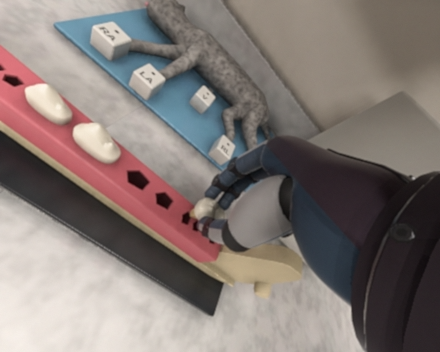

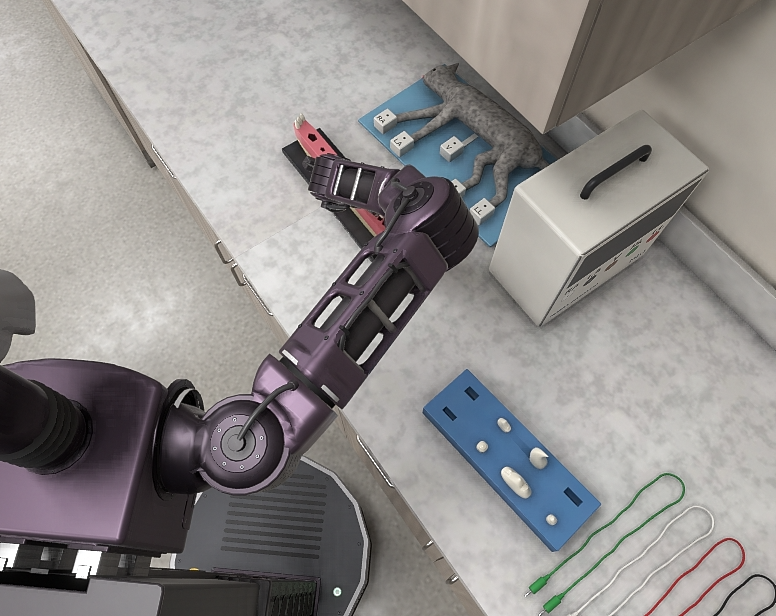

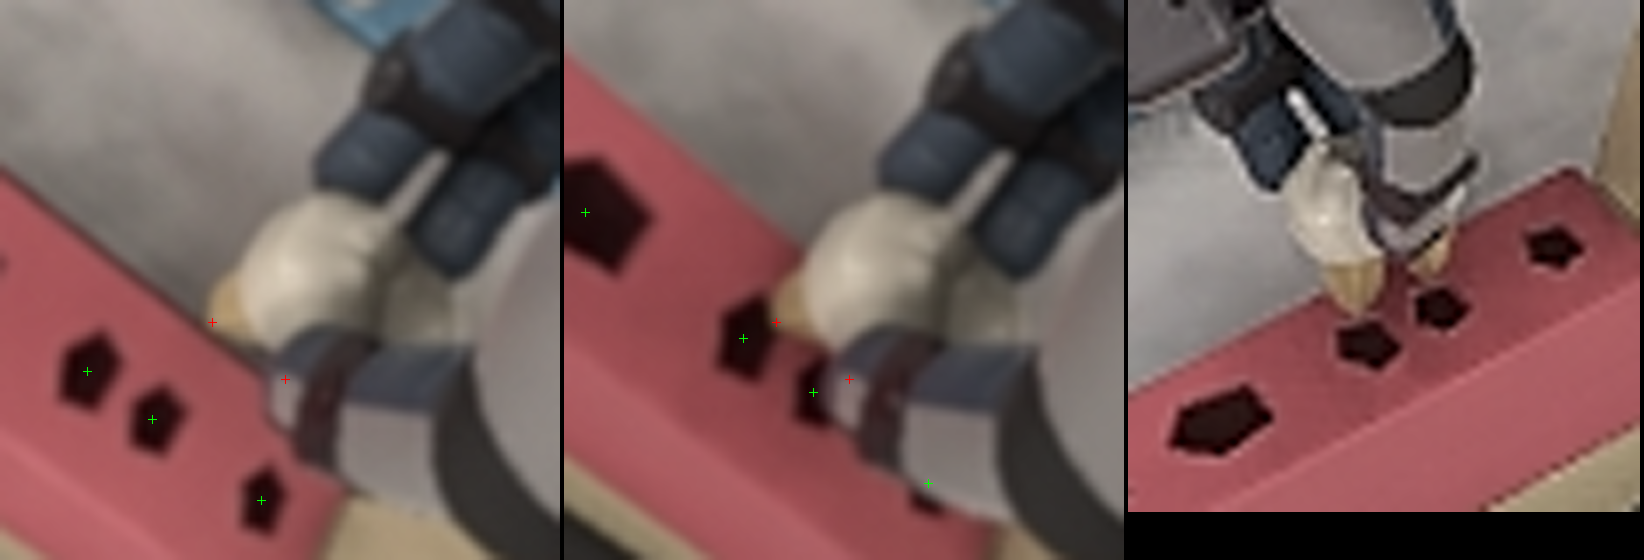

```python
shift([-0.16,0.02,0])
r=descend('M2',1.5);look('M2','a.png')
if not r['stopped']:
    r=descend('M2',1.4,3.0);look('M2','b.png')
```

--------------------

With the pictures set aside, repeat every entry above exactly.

```python
shift([-0.16,0.02,0])
r=descend('M2',1.5);look('M2','a.png')
if not r['stopped']:
    r=descend('M2',1.4,3.0);look('M2','b.png')
```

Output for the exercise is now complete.